COVID-19 is an infectious disease caused by SARS-CoV-2 leading to the ongoing global pandemic. Infected patients developed a range of respiratory symptoms, including respiratory failure, as well as other extrapulmonary complications. Multiple comorbidities, including hypertension, diabetes, cardiovascular diseases, and chronic kidney diseases, are associated with the severity and increased mortality of COVID-19. SARS-CoV-2 infection also causes a range of cardiovascular complications, including myocarditis, myocardial injury, heart failure, arrhythmias, acute coronary syndrome, and venous thromboembolism. Although a variety of methods have been developed and many clinical trials have been launched for drug repositioning for COVID-19, treatments that consider cardiovascular manifestations and cardiovascular disease comorbidities specifically are limited.
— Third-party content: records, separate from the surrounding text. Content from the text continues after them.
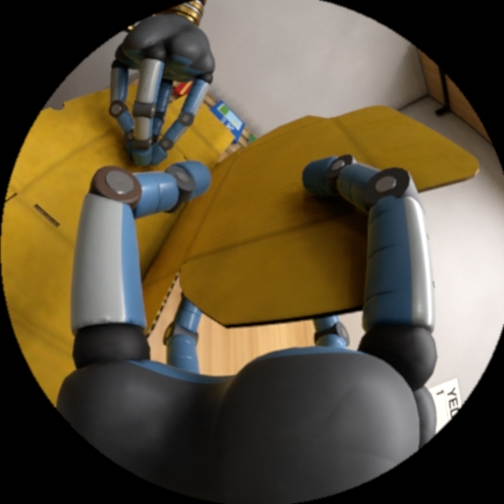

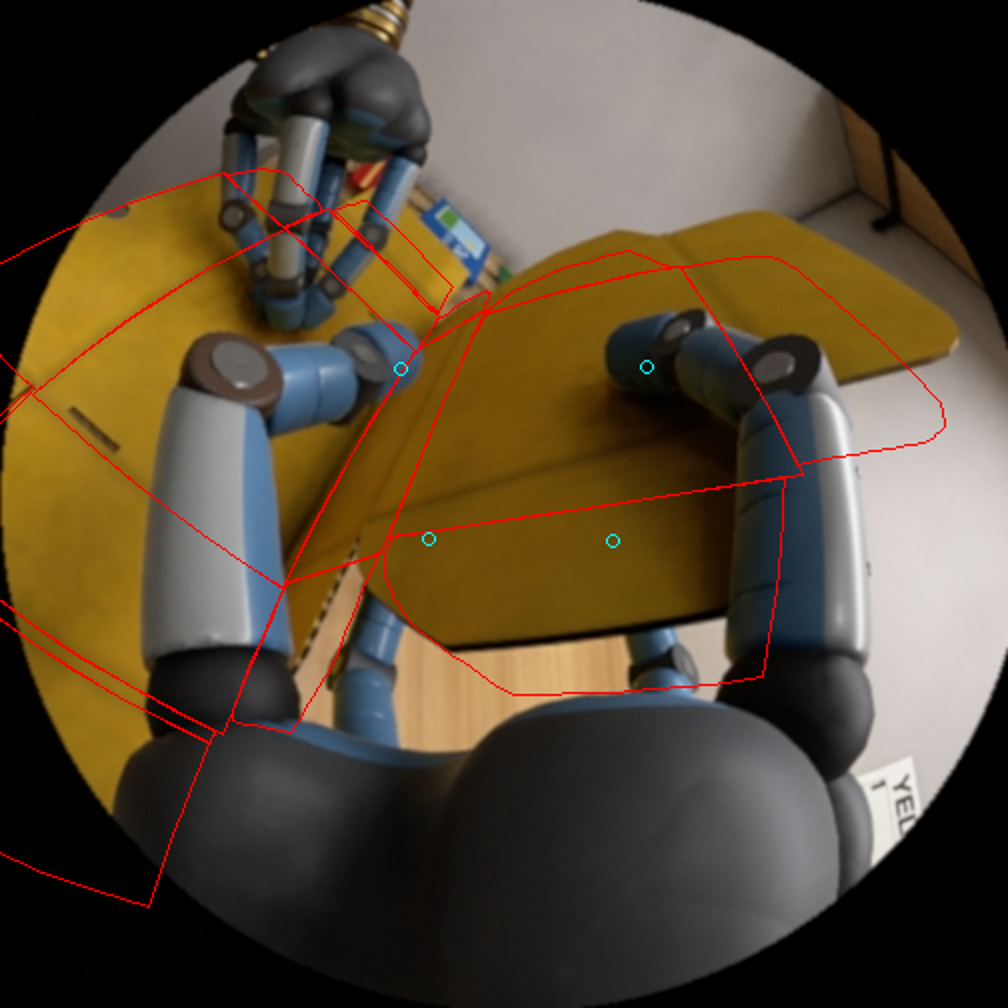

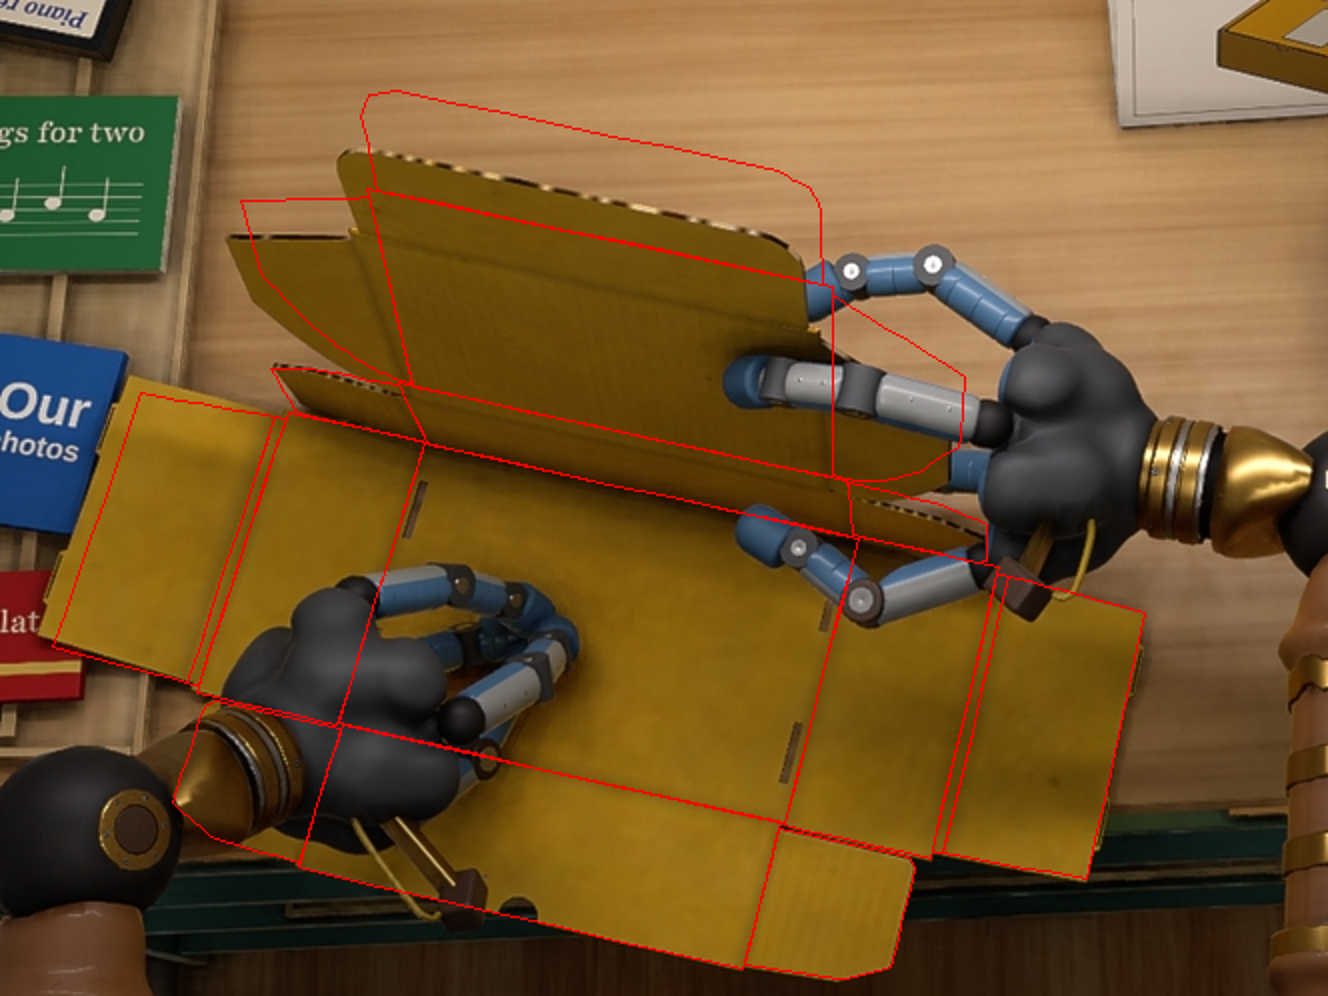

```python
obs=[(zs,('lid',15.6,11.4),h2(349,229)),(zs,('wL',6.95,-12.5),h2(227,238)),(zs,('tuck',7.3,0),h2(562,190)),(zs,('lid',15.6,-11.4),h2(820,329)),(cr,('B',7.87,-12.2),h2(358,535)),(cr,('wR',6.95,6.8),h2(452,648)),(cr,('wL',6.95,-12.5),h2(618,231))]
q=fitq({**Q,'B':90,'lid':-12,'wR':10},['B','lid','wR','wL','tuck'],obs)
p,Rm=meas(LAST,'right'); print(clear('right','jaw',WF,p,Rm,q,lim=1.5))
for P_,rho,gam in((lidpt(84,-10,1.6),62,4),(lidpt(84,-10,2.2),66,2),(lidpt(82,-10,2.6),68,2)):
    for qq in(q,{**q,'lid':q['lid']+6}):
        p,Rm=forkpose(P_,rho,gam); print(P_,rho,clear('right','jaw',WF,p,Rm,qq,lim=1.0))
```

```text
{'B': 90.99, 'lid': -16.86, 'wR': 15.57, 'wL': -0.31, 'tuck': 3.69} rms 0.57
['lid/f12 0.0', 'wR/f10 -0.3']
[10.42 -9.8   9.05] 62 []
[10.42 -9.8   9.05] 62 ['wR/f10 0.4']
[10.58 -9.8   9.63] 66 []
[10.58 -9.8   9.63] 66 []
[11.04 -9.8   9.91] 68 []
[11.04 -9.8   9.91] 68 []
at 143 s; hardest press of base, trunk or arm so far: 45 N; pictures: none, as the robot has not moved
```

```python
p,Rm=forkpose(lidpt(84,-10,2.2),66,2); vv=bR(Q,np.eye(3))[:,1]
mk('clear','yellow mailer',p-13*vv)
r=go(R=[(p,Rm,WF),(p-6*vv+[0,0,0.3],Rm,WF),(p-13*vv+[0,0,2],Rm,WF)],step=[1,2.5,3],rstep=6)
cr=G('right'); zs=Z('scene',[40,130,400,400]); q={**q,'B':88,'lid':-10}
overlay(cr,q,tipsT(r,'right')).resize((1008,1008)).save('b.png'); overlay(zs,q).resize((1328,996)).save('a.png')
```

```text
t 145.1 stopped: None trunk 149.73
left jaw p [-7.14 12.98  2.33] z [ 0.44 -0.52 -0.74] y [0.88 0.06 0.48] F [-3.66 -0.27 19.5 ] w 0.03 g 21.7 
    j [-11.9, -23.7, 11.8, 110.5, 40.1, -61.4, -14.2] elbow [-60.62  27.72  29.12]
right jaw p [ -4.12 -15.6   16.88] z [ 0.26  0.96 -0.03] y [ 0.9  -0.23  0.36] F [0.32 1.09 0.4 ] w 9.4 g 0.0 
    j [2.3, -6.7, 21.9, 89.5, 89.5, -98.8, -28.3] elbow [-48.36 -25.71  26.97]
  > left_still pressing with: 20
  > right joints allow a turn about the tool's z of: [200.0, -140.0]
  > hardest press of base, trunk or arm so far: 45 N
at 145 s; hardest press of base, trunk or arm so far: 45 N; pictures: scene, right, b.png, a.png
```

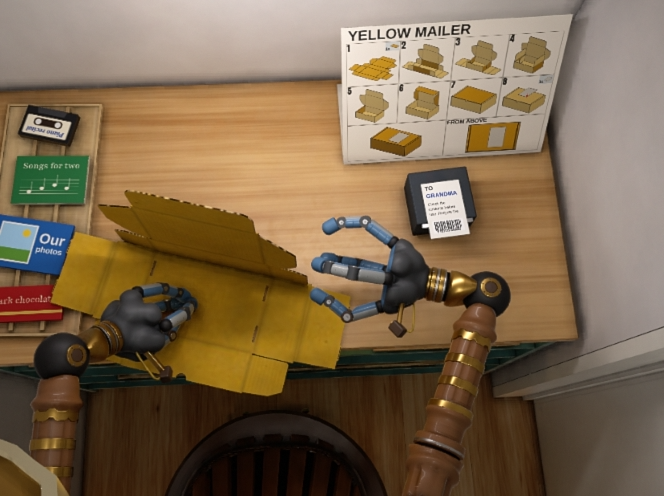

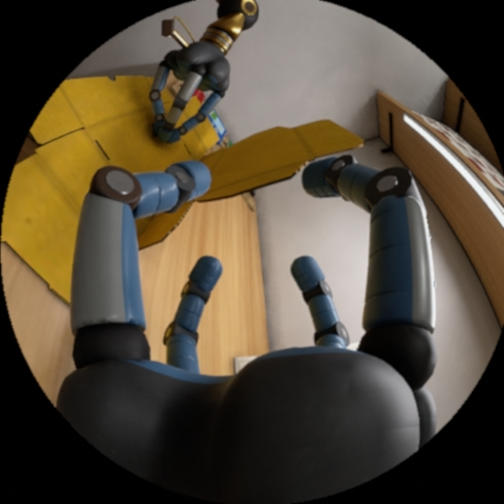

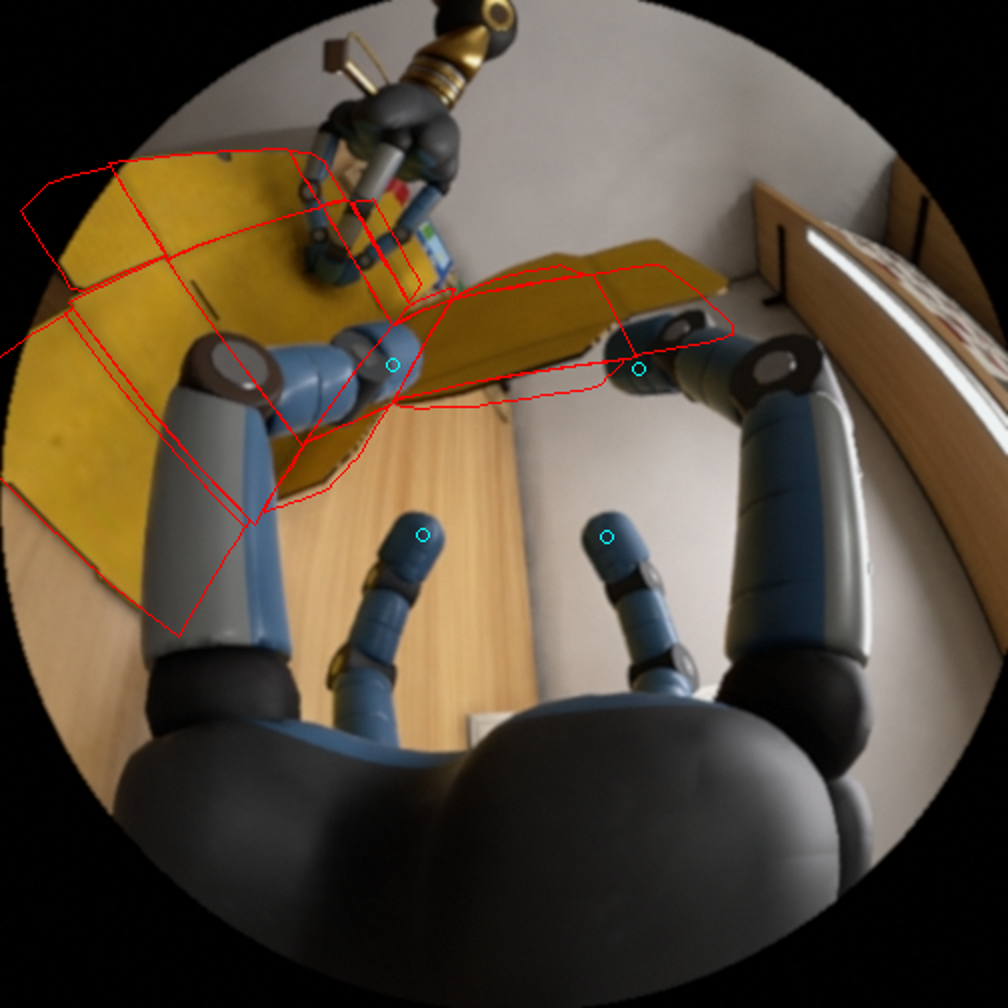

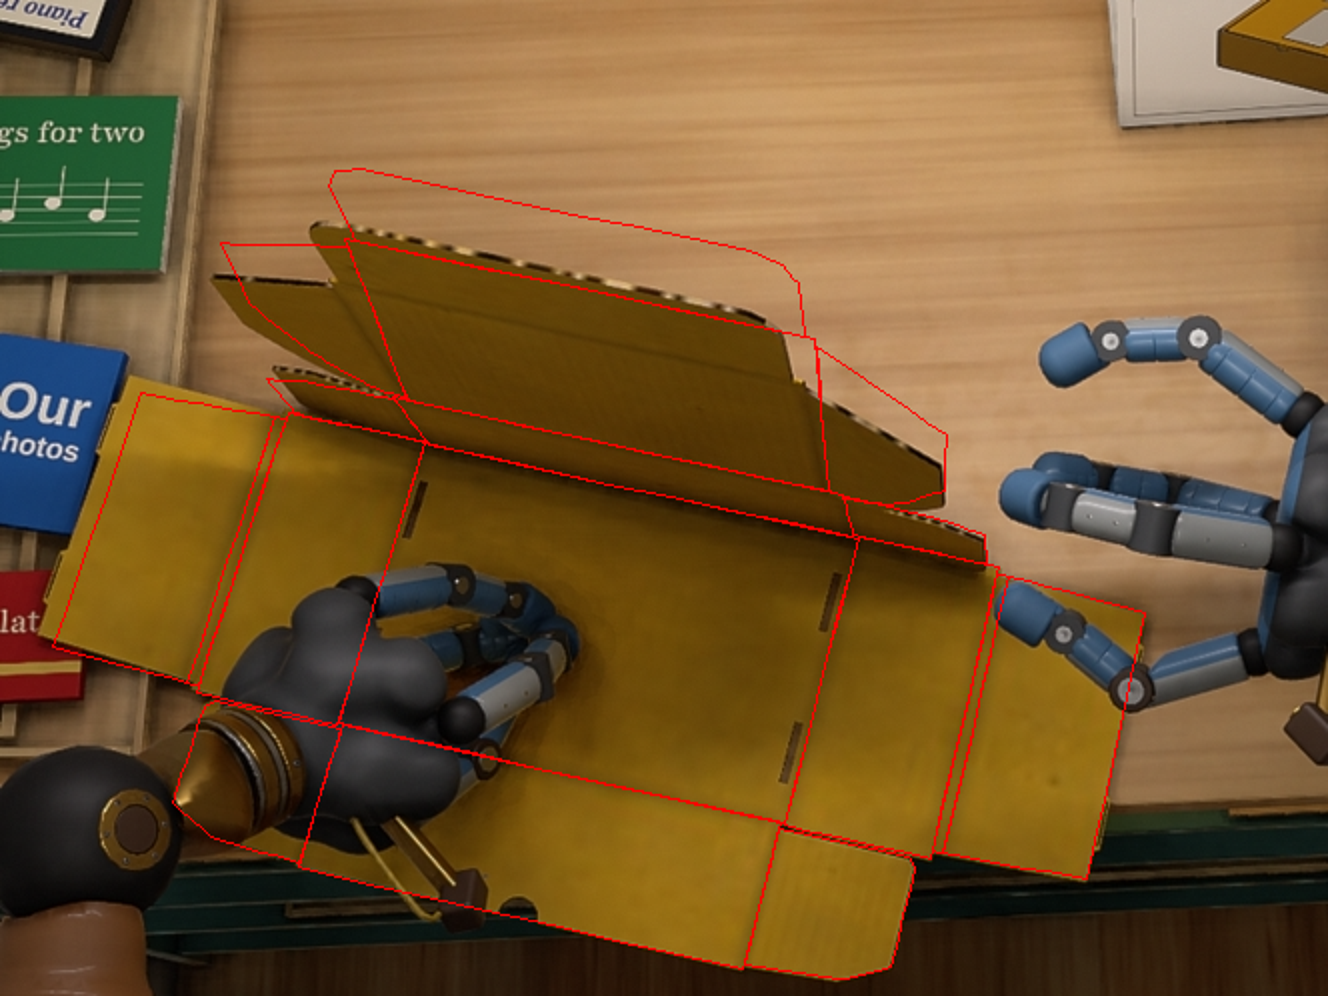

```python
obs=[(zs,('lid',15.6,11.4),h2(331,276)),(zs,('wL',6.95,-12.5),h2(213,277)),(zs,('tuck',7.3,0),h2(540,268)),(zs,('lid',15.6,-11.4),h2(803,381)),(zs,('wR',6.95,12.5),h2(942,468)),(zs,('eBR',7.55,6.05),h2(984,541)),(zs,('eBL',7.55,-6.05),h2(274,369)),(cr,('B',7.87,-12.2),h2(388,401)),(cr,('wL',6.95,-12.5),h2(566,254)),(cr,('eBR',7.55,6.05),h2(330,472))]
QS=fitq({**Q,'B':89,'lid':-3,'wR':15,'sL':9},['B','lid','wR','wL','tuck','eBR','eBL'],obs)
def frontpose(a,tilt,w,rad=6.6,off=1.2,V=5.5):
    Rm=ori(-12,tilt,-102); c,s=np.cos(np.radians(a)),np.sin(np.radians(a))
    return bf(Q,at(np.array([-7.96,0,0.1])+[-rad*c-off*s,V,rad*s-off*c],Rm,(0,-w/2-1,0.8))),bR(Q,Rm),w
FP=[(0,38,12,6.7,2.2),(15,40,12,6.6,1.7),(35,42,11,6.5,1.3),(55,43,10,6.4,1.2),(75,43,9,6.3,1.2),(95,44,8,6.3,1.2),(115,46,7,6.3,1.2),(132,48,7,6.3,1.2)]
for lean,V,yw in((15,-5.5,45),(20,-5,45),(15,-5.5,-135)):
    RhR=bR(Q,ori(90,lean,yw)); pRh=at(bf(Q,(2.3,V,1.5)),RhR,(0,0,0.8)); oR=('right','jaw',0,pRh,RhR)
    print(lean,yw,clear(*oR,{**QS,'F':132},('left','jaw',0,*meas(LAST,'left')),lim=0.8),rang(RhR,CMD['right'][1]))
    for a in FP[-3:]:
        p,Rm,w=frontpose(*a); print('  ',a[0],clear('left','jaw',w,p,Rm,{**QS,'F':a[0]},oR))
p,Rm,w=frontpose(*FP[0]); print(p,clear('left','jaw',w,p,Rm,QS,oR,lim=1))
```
In this review, we summarize recent advances in drug repositioning for COVID-19, including experimental drug repositioning, high-throughput drug screening, omics data-based, and network medicine-based computational drug repositioning, with particular attention on those drug treatments that consider cardiovascular manifestations of COVID-19. We discuss prospective opportunities and potential methods for repurposing drugs to treat cardiovascular complications of COVID-19.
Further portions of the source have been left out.